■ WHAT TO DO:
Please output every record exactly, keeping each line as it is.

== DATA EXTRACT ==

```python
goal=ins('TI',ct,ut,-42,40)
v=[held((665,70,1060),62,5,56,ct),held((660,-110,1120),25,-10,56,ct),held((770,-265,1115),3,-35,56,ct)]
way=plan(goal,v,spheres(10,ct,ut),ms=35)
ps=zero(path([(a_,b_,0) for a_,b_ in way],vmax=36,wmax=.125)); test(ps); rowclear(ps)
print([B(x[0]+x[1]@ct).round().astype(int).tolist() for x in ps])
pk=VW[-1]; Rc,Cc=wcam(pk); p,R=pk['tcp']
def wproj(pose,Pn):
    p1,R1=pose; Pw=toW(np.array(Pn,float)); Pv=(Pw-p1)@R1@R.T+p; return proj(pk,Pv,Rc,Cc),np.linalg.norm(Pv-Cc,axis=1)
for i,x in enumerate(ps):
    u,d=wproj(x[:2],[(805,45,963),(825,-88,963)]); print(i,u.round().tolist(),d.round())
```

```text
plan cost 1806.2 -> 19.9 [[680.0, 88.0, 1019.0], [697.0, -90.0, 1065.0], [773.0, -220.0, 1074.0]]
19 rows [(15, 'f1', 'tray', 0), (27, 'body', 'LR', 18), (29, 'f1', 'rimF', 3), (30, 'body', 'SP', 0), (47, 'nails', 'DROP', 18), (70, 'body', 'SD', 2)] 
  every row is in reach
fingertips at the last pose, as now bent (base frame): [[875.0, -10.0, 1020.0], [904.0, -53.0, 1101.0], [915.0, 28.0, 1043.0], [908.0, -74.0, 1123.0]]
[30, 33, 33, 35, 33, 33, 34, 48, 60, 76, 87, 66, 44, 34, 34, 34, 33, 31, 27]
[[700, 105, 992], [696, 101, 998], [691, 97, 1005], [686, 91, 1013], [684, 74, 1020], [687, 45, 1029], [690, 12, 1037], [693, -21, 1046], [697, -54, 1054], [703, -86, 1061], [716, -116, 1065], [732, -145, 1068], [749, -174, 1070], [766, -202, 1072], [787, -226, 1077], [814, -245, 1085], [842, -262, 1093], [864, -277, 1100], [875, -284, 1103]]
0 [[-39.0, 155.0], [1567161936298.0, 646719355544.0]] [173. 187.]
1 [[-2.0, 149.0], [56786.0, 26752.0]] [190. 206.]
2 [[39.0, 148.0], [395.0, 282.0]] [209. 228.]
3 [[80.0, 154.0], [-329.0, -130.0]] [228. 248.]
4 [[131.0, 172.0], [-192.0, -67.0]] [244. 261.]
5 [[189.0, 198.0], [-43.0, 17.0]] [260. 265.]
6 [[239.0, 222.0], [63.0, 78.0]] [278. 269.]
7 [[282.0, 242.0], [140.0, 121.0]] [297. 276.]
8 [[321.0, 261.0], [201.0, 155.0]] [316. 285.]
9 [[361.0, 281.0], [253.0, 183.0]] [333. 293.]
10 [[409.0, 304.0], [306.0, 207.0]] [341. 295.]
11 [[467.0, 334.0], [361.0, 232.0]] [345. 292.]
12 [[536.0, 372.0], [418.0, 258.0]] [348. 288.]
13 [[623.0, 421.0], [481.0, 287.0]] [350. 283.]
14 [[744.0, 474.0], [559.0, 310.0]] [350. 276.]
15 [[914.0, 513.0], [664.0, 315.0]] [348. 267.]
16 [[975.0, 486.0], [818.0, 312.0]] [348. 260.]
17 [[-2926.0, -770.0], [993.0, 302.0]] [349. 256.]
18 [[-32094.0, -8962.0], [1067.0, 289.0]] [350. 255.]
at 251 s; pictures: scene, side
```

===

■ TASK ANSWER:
```python
goal=ins('TI',ct,ut,-42,40)
v=[held((665,70,1060),62,5,56,ct),held((660,-110,1120),25,-10,56,ct),held((770,-265,1115),3,-35,56,ct)]
way=plan(goal,v,spheres(10,ct,ut),ms=35)
ps=zero(path([(a_,b_,0) for a_,b_ in way],vmax=36,wmax=.125)); test(ps); rowclear(ps)
print([B(x[0]+x[1]@ct).round().astype(int).tolist() for x in ps])
pk=VW[-1]; Rc,Cc=wcam(pk); p,R=pk['tcp']
def wproj(pose,Pn):
    p1,R1=pose; Pw=toW(np.array(Pn,float)); Pv=(Pw-p1)@R1@R.T+p; return proj(pk,Pv,Rc,Cc),np.linalg.norm(Pv-Cc,axis=1)
for i,x in enumerate(ps):
    u,d=wproj(x[:2],[(805,45,963),(825,-88,963)]); print(i,u.round().tolist(),d.round())
```

```text
plan cost 1806.2 -> 19.9 [[680.0, 88.0, 1019.0], [697.0, -90.0, 1065.0], [773.0, -220.0, 1074.0]]
19 rows [(15, 'f1', 'tray', 0), (27, 'body', 'LR', 18), (29, 'f1', 'rimF', 3), (30, 'body', 'SP', 0), (47, 'nails', 'DROP', 18), (70, 'body', 'SD', 2)] 
  every row is in reach
fingertips at the last pose, as now bent (base frame): [[875.0, -10.0, 1020.0], [904.0, -53.0, 1101.0], [915.0, 28.0, 1043.0], [908.0, -74.0, 1123.0]]
[30, 33, 33, 35, 33, 33, 34, 48, 60, 76, 87, 66, 44, 34, 34, 34, 33, 31, 27]
[[700, 105, 992], [696, 101, 998], [691, 97, 1005], [686, 91, 1013], [684, 74, 1020], [687, 45, 1029], [690, 12, 1037], [693, -21, 1046], [697, -54, 1054], [703, -86, 1061], [716, -116, 1065], [732, -145, 1068], [749, -174, 1070], [766, -202, 1072], [787, -226, 1077], [814, -245, 1085], [842, -262, 1093], [864, -277, 1100], [875, -284, 1103]]
0 [[-39.0, 155.0], [1567161936298.0, 646719355544.0]] [173. 187.]
1 [[-2.0, 149.0], [56786.0, 26752.0]] [190. 206.]
2 [[39.0, 148.0], [395.0, 282.0]] [209. 228.]
3 [[80.0, 154.0], [-329.0, -130.0]] [228. 248.]
4 [[131.0, 172.0], [-192.0, -67.0]] [244. 261.]
5 [[189.0, 198.0], [-43.0, 17.0]] [260. 265.]
6 [[239.0, 222.0], [63.0, 78.0]] [278. 269.]
7 [[282.0, 242.0], [140.0, 121.0]] [297. 276.]
8 [[321.0, 261.0], [201.0, 155.0]] [316. 285.]
9 [[361.0, 281.0], [253.0, 183.0]] [333. 293.]
10 [[409.0, 304.0], [306.0, 207.0]] [341. 295.]
11 [[467.0, 334.0], [361.0, 232.0]] [345. 292.]
12 [[536.0, 372.0], [418.0, 258.0]] [348. 288.]
13 [[623.0, 421.0], [481.0, 287.0]] [350. 283.]
14 [[744.0, 474.0], [559.0, 310.0]] [350. 276.]
15 [[914.0, 513.0], [664.0, 315.0]] [348. 267.]
16 [[975.0, 486.0], [818.0, 312.0]] [348. 260.]
17 [[-2926.0, -770.0], [993.0, 302.0]] [349. 256.]
18 [[-32094.0, -8962.0], [1067.0, 289.0]] [350. 255.]
at 251 s; pictures: scene, side
```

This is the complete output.